I wonder if this will fix built-in decompressor’s lack of multithreading.

That’s actually why I’ve been installing 7-zip (which is multithreaded) on new Windows installs for the past several years: with the explosion of cores available in consumer hardware, the gulf in speed between single-threaded and multi-threaded is vast in this particular case.

With my Ryzen 5950X tower 7-zip will have ripped through an archive while the built-in decompressor is still plodding along. The difference while not quite as large is still significant on CPUs with fewer cores like the 5900X and 12700k.


Oh, but that isn’t the problem. It’s that the old ZIP support issues 1-byte reads exclusively.

https://nitter.net/ericlaw/status/1399856554690715659


> [David Cutler] expressed his low opinion of the Unix process input/output model by reciting "Get a byte, get a byte, get a byte byte byte" to the tune of the finale of Rossini's William Tell Overture.

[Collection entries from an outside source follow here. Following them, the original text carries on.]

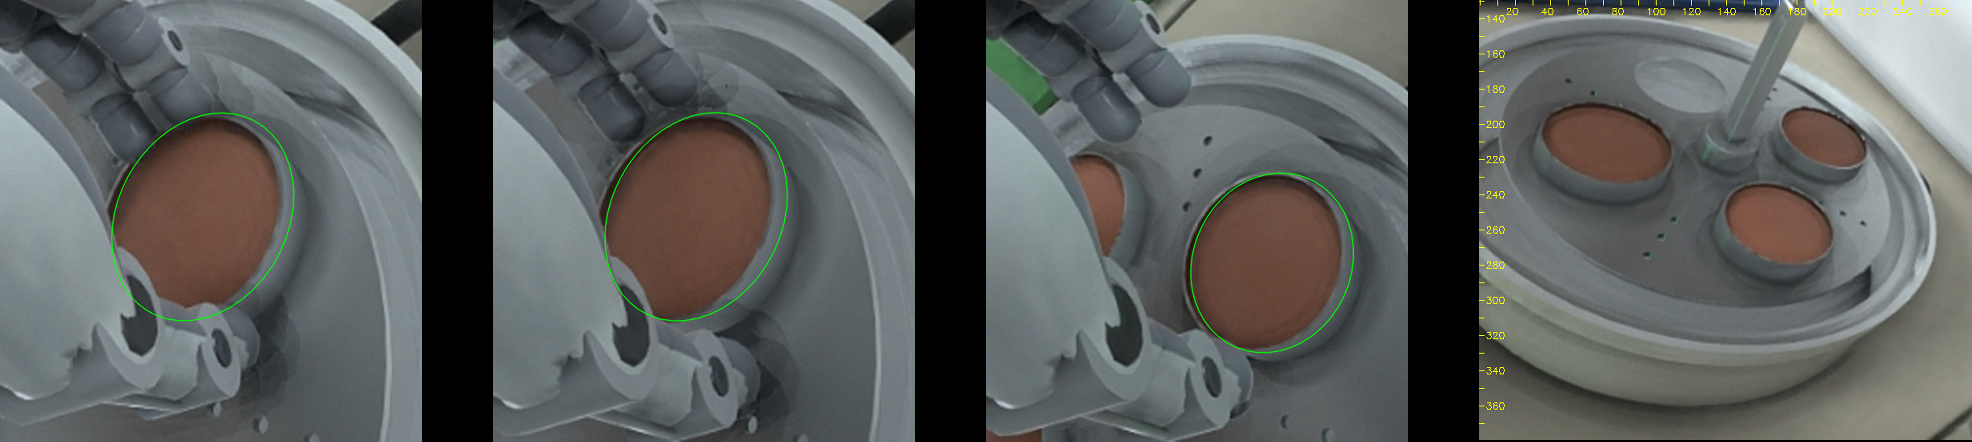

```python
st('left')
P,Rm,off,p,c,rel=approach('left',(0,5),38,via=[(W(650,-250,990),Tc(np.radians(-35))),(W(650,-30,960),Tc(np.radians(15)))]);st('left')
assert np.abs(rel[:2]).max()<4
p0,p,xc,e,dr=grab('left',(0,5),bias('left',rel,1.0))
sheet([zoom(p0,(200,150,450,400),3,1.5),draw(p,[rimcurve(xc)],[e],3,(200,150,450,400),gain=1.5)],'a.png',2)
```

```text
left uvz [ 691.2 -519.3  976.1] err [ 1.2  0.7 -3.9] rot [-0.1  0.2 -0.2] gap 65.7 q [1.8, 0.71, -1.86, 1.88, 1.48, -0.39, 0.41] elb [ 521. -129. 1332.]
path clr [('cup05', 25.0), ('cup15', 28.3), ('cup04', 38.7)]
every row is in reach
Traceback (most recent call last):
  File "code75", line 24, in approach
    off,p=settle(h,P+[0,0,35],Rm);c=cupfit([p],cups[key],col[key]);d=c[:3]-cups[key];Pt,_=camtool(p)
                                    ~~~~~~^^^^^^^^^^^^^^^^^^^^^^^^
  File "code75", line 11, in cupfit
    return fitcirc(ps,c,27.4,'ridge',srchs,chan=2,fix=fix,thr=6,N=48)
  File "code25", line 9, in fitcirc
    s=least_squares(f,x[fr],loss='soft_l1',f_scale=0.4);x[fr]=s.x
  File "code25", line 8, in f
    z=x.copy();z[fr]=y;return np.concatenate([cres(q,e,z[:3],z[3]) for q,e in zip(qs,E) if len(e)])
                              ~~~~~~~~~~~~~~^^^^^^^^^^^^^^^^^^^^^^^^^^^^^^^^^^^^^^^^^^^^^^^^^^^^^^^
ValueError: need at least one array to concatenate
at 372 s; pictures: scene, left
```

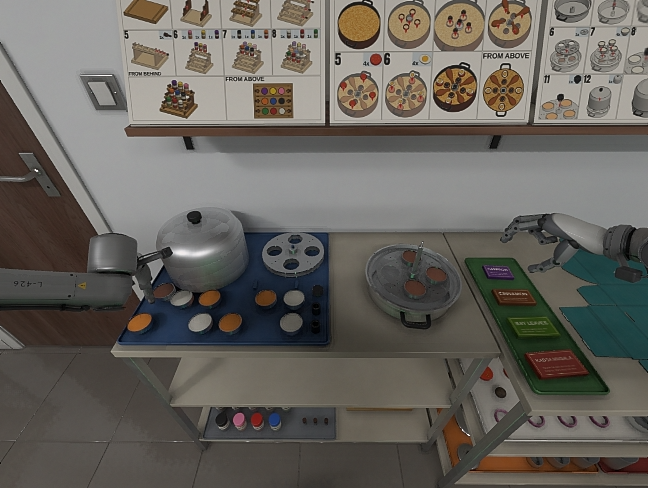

I don't see what that has anything to do with unix or stdio? The read/write syscalls will happily transfer much larger buffers. If an application invokes the syscalls directly with 1-byte chunks it's on the application. userspace IO buffering to amortize syscall costs exists in pretty much every language.


Cutler didn’t just lose once to Unix, he lost twice. First with VMS in minicomputers, and second with docker on cloud. Now Microsoft are turning windows into an ad infested mess, he’s about to go to loss #3


How can the "loss" be even be blamed on Cutler ? He doesn't choose his CEO


> That’s actually why I’ve been installing 7-zip

You had to before, right? Otherwise you’d simply not be able to decompress RAR, 7z, etc.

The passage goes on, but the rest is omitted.